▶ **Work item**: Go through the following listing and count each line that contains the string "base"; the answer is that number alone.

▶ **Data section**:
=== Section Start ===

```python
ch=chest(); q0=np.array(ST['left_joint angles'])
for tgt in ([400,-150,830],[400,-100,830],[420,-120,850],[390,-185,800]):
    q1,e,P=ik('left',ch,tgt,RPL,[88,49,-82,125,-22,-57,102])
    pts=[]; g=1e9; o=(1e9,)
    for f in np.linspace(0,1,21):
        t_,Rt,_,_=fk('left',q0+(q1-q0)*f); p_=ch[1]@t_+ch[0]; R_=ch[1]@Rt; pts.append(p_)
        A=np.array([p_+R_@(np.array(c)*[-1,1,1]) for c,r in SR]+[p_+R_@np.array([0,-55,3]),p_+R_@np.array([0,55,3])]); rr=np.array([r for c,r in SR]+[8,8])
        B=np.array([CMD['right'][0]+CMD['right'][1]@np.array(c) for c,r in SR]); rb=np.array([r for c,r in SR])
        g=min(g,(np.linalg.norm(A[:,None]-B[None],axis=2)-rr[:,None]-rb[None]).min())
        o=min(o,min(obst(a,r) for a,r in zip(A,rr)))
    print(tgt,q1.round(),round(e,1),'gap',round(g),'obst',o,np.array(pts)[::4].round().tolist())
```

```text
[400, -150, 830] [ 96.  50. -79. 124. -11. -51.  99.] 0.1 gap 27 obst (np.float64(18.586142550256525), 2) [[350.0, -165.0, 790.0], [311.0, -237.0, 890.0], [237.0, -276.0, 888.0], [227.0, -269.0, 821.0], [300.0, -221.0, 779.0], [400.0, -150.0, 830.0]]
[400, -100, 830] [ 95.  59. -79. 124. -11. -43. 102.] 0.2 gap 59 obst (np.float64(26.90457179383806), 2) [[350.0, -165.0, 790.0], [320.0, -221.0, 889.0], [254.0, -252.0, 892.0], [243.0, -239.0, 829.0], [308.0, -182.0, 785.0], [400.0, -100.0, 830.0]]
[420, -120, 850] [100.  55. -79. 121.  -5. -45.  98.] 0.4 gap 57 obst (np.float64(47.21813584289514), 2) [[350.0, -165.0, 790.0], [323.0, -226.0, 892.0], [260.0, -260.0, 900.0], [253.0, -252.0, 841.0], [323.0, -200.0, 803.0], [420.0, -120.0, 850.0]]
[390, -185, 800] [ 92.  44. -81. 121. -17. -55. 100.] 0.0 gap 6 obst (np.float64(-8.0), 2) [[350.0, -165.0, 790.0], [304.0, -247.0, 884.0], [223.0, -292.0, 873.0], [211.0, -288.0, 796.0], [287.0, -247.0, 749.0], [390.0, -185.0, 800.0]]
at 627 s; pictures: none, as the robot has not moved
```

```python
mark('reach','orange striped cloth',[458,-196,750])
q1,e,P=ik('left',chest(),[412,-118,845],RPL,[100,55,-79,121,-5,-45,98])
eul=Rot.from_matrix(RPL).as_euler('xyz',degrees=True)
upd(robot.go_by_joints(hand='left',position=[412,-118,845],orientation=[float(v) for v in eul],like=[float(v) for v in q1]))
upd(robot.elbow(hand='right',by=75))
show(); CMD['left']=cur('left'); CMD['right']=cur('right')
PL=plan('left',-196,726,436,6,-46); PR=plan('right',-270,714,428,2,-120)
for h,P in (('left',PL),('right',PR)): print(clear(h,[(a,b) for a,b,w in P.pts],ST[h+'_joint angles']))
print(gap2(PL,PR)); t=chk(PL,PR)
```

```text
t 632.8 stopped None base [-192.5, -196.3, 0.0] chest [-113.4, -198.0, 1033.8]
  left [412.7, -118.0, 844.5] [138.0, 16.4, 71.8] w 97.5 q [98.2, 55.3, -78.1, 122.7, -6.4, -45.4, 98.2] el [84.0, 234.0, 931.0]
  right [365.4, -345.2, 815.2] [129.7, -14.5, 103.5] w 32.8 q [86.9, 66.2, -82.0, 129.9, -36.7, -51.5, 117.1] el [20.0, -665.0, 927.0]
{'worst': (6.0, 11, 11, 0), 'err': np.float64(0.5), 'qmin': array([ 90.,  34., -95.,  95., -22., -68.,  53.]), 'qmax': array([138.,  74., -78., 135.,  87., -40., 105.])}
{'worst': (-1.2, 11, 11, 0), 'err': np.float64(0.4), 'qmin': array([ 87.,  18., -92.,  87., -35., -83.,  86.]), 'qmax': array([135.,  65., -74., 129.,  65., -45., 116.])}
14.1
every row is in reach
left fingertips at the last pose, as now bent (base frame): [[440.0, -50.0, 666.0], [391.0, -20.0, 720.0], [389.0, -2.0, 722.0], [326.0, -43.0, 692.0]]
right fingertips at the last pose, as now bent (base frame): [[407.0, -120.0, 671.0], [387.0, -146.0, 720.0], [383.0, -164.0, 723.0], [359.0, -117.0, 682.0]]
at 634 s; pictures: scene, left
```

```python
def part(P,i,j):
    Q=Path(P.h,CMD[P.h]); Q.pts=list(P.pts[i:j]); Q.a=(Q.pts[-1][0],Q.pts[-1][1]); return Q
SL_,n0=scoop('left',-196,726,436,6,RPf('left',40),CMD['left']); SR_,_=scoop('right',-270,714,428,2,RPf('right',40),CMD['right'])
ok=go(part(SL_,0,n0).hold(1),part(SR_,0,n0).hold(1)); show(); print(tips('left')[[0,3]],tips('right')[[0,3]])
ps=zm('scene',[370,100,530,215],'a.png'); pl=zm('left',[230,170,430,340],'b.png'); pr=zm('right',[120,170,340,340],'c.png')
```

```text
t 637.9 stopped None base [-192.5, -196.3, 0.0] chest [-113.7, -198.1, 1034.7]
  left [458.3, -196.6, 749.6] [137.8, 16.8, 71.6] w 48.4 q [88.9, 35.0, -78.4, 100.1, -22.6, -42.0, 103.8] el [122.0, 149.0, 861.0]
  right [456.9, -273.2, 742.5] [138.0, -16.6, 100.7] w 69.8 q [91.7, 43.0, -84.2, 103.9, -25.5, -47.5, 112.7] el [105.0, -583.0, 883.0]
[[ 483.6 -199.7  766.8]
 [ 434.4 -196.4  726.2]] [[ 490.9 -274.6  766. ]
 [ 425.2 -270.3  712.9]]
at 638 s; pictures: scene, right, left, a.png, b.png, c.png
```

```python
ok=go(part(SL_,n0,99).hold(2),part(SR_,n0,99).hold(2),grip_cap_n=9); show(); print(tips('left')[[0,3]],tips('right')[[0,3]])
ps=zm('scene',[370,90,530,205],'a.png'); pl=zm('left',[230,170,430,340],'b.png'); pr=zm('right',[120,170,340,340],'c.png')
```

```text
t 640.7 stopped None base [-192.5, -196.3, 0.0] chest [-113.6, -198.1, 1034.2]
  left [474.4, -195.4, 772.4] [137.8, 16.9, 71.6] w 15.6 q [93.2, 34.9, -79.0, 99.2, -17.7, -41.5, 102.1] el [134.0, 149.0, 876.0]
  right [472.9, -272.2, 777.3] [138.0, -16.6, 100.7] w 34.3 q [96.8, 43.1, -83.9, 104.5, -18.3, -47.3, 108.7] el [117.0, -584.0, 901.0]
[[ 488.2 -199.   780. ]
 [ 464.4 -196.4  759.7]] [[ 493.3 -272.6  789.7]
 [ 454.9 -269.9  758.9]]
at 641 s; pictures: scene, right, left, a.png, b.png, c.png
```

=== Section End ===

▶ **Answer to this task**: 5